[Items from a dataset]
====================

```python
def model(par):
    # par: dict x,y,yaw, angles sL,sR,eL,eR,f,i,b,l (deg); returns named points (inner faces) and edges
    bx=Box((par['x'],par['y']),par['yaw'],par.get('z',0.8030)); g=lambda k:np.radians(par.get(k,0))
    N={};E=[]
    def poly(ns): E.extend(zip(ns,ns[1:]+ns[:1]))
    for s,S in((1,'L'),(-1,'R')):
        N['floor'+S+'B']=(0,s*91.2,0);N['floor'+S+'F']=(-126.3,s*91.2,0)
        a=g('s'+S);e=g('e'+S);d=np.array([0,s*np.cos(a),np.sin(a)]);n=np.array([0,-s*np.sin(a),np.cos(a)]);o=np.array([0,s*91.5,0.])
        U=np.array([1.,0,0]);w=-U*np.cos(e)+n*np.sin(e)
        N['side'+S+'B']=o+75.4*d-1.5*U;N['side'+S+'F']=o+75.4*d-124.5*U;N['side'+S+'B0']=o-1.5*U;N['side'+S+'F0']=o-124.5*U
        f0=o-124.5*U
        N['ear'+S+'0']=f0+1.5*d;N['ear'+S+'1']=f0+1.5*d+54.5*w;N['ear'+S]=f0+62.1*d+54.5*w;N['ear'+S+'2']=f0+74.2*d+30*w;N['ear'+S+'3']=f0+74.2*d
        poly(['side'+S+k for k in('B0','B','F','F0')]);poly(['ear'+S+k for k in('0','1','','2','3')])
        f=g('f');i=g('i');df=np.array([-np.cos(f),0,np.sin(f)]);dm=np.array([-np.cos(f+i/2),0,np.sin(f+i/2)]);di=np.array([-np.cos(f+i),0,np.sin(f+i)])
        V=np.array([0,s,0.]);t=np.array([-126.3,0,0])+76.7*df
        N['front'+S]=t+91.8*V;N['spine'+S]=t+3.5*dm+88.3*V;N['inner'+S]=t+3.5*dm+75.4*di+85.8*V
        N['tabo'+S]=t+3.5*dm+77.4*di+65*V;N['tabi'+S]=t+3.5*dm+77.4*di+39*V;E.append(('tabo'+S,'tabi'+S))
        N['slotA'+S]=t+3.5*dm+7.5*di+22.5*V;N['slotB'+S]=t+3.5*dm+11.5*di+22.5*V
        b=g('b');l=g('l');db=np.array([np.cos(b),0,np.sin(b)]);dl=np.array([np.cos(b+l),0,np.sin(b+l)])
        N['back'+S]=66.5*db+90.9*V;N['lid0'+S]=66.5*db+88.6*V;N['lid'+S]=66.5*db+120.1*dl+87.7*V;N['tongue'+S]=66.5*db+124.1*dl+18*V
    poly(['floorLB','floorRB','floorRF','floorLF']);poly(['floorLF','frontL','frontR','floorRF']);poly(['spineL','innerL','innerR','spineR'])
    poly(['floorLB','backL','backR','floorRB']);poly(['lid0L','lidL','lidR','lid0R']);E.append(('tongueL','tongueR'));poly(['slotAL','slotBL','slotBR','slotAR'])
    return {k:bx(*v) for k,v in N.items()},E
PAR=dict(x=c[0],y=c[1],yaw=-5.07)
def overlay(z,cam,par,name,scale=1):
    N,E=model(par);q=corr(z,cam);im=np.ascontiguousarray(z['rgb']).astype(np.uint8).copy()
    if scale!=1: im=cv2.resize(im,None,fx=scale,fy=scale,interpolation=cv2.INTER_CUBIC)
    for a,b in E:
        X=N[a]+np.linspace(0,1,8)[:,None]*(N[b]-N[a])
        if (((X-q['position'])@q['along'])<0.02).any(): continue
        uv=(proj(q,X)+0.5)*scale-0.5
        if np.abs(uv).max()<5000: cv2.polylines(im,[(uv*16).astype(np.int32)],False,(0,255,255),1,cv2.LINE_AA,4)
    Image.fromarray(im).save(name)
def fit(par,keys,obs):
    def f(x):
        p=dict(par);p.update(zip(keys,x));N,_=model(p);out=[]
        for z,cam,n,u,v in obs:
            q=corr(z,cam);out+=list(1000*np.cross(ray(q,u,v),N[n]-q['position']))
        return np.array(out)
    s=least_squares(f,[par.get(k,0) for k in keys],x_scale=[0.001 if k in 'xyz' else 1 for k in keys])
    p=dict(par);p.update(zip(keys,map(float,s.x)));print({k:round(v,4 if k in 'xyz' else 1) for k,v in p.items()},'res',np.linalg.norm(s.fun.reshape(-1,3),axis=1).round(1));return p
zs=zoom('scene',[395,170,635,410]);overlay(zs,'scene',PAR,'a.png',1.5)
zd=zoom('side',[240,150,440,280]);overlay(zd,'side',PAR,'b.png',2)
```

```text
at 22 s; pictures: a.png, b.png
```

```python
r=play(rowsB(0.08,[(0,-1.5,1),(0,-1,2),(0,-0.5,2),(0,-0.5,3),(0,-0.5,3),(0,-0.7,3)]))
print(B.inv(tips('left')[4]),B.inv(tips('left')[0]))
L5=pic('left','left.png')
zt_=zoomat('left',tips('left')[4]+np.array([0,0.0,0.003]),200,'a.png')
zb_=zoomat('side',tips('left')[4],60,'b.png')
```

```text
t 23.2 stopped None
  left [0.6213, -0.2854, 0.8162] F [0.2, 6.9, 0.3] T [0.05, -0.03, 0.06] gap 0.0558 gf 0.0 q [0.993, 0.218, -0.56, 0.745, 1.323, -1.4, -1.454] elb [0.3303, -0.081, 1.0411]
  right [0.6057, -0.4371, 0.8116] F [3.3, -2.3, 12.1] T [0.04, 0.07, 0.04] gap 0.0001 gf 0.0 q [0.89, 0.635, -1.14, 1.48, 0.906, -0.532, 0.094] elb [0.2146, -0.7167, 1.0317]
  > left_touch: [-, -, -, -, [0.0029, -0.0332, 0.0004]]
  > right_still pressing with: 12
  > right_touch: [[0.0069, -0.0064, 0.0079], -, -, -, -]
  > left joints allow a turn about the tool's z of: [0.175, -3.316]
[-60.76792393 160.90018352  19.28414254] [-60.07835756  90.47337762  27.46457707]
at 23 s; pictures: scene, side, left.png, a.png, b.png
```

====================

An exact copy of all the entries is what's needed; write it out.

```python
def model(par):
    # par: dict x,y,yaw, angles sL,sR,eL,eR,f,i,b,l (deg); returns named points (inner faces) and edges
    bx=Box((par['x'],par['y']),par['yaw'],par.get('z',0.8030)); g=lambda k:np.radians(par.get(k,0))
    N={};E=[]
    def poly(ns): E.extend(zip(ns,ns[1:]+ns[:1]))
    for s,S in((1,'L'),(-1,'R')):
        N['floor'+S+'B']=(0,s*91.2,0);N['floor'+S+'F']=(-126.3,s*91.2,0)
        a=g('s'+S);e=g('e'+S);d=np.array([0,s*np.cos(a),np.sin(a)]);n=np.array([0,-s*np.sin(a),np.cos(a)]);o=np.array([0,s*91.5,0.])
        U=np.array([1.,0,0]);w=-U*np.cos(e)+n*np.sin(e)
        N['side'+S+'B']=o+75.4*d-1.5*U;N['side'+S+'F']=o+75.4*d-124.5*U;N['side'+S+'B0']=o-1.5*U;N['side'+S+'F0']=o-124.5*U
        f0=o-124.5*U
        N['ear'+S+'0']=f0+1.5*d;N['ear'+S+'1']=f0+1.5*d+54.5*w;N['ear'+S]=f0+62.1*d+54.5*w;N['ear'+S+'2']=f0+74.2*d+30*w;N['ear'+S+'3']=f0+74.2*d
        poly(['side'+S+k for k in('B0','B','F','F0')]);poly(['ear'+S+k for k in('0','1','','2','3')])
        f=g('f');i=g('i');df=np.array([-np.cos(f),0,np.sin(f)]);dm=np.array([-np.cos(f+i/2),0,np.sin(f+i/2)]);di=np.array([-np.cos(f+i),0,np.sin(f+i)])
        V=np.array([0,s,0.]);t=np.array([-126.3,0,0])+76.7*df
        N['front'+S]=t+91.8*V;N['spine'+S]=t+3.5*dm+88.3*V;N['inner'+S]=t+3.5*dm+75.4*di+85.8*V
        N['tabo'+S]=t+3.5*dm+77.4*di+65*V;N['tabi'+S]=t+3.5*dm+77.4*di+39*V;E.append(('tabo'+S,'tabi'+S))
        N['slotA'+S]=t+3.5*dm+7.5*di+22.5*V;N['slotB'+S]=t+3.5*dm+11.5*di+22.5*V
        b=g('b');l=g('l');db=np.array([np.cos(b),0,np.sin(b)]);dl=np.array([np.cos(b+l),0,np.sin(b+l)])
        N['back'+S]=66.5*db+90.9*V;N['lid0'+S]=66.5*db+88.6*V;N['lid'+S]=66.5*db+120.1*dl+87.7*V;N['tongue'+S]=66.5*db+124.1*dl+18*V
    poly(['floorLB','floorRB','floorRF','floorLF']);poly(['floorLF','frontL','frontR','floorRF']);poly(['spineL','innerL','innerR','spineR'])
    poly(['floorLB','backL','backR','floorRB']);poly(['lid0L','lidL','lidR','lid0R']);E.append(('tongueL','tongueR'));poly(['slotAL','slotBL','slotBR','slotAR'])
    return {k:bx(*v) for k,v in N.items()},E
PAR=dict(x=c[0],y=c[1],yaw=-5.07)
def overlay(z,cam,par,name,scale=1):
    N,E=model(par);q=corr(z,cam);im=np.ascontiguousarray(z['rgb']).astype(np.uint8).copy()
    if scale!=1: im=cv2.resize(im,None,fx=scale,fy=scale,interpolation=cv2.INTER_CUBIC)
    for a,b in E:
        X=N[a]+np.linspace(0,1,8)[:,None]*(N[b]-N[a])
        if (((X-q['position'])@q['along'])<0.02).any(): continue
        uv=(proj(q,X)+0.5)*scale-0.5
        if np.abs(uv).max()<5000: cv2.polylines(im,[(uv*16).astype(np.int32)],False,(0,255,255),1,cv2.LINE_AA,4)
    Image.fromarray(im).save(name)
def fit(par,keys,obs):
    def f(x):
        p=dict(par);p.update(zip(keys,x));N,_=model(p);out=[]
        for z,cam,n,u,v in obs:
            q=corr(z,cam);out+=list(1000*np.cross(ray(q,u,v),N[n]-q['position']))
        return np.array(out)
    s=least_squares(f,[par.get(k,0) for k in keys],x_scale=[0.001 if k in 'xyz' else 1 for k in keys])
    p=dict(par);p.update(zip(keys,map(float,s.x)));print({k:round(v,4 if k in 'xyz' else 1) for k,v in p.items()},'res',np.linalg.norm(s.fun.reshape(-1,3),axis=1).round(1));return p
zs=zoom('scene',[395,170,635,410]);overlay(zs,'scene',PAR,'a.png',1.5)
zd=zoom('side',[240,150,440,280]);overlay(zd,'side',PAR,'b.png',2)
```

```text
at 22 s; pictures: a.png, b.png
```

```python
r=play(rowsB(0.08,[(0,-1.5,1),(0,-1,2),(0,-0.5,2),(0,-0.5,3),(0,-0.5,3),(0,-0.7,3)]))
print(B.inv(tips('left')[4]),B.inv(tips('left')[0]))
L5=pic('left','left.png')
zt_=zoomat('left',tips('left')[4]+np.array([0,0.0,0.003]),200,'a.png')
zb_=zoomat('side',tips('left')[4],60,'b.png')
```

```text
t 23.2 stopped None
  left [0.6213, -0.2854, 0.8162] F [0.2, 6.9, 0.3] T [0.05, -0.03, 0.06] gap 0.0558 gf 0.0 q [0.993, 0.218, -0.56, 0.745, 1.323, -1.4, -1.454] elb [0.3303, -0.081, 1.0411]
  right [0.6057, -0.4371, 0.8116] F [3.3, -2.3, 12.1] T [0.04, 0.07, 0.04] gap 0.0001 gf 0.0 q [0.89, 0.635, -1.14, 1.48, 0.906, -0.532, 0.094] elb [0.2146, -0.7167, 1.0317]
  > left_touch: [-, -, -, -, [0.0029, -0.0332, 0.0004]]
  > right_still pressing with: 12
  > right_touch: [[0.0069, -0.0064, 0.0079], -, -, -, -]
  > left joints allow a turn about the tool's z of: [0.175, -3.316]
[-60.76792393 160.90018352  19.28414254] [-60.07835756  90.47337762  27.46457707]
at 23 s; pictures: scene, side, left.png, a.png, b.png
```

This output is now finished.